As optimal decision making is at the heart of strategic planning, providing a mechanistic account of human decision making can also have wider, long-term, socioeconomic impact on problems ranging from policy making and risk management to informing individual decisions on health behaviours and savings strategies. Furthermore, identifying reliable markers of decision confidence in particular can help inform problems that rely on inconclusive or partially ambiguous evidence (e.g. medical diagnosis and treatment) by providing a probabilistic assessment of expected outcome such that alternative actions are better evaluated.
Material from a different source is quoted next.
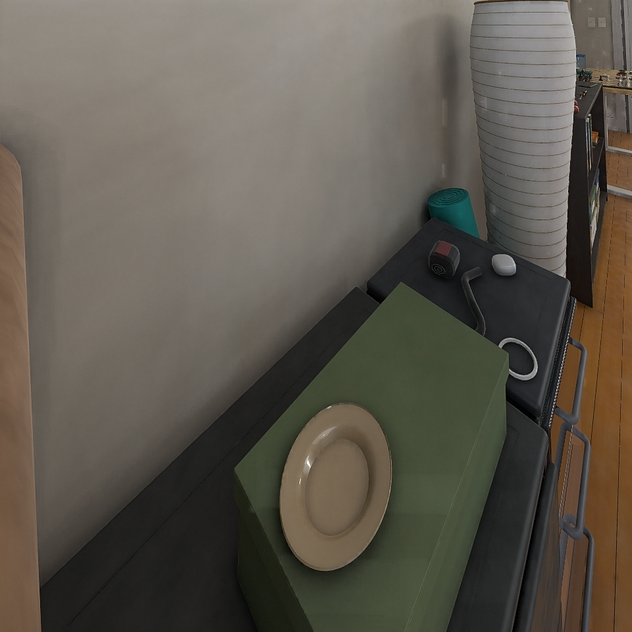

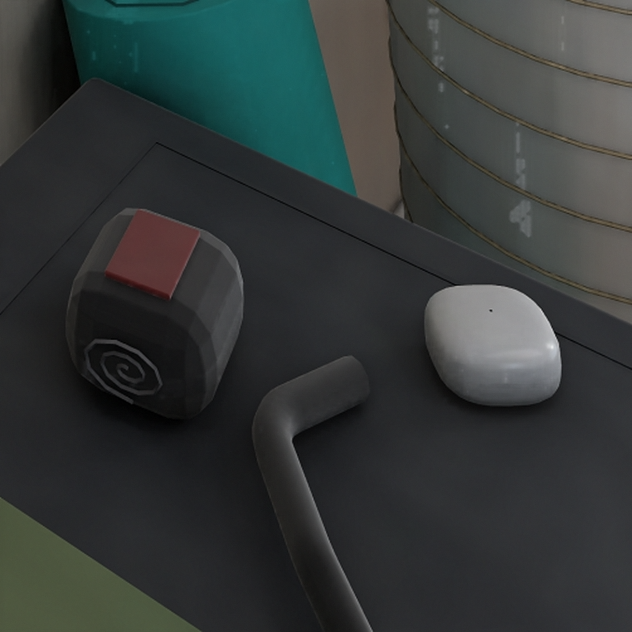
Health and Wellbeing: In normal and abnormal cognitive ageing, even simple decision making is affected, as evidenced by changes in behavioural measures such as accuracy and response time. In addition, a large number of disorders known to compromise ones decision-making faculties (e.g. ADHD, Schizophrenia, autism, personality disorders) can also lead to similar behavioural changes. The imaging tools proposed here could provide a useful tool for characterising the neural changes that are causal to these behavioural changes and lead to the development of new methods for identifying diagnostic and prognostic indicators of cognitive deficits and more directed behavioural and pharmacological treatments at a much earlier stage. This is another very tangible goal, which we plan to pursue as soon as we roll out the first results from this study. To this end we already established links with local colleagues - experts in ageing and mental disorders (see Pathways to Impact) - to formally test whether such prognostic indicators can be used in the clinic.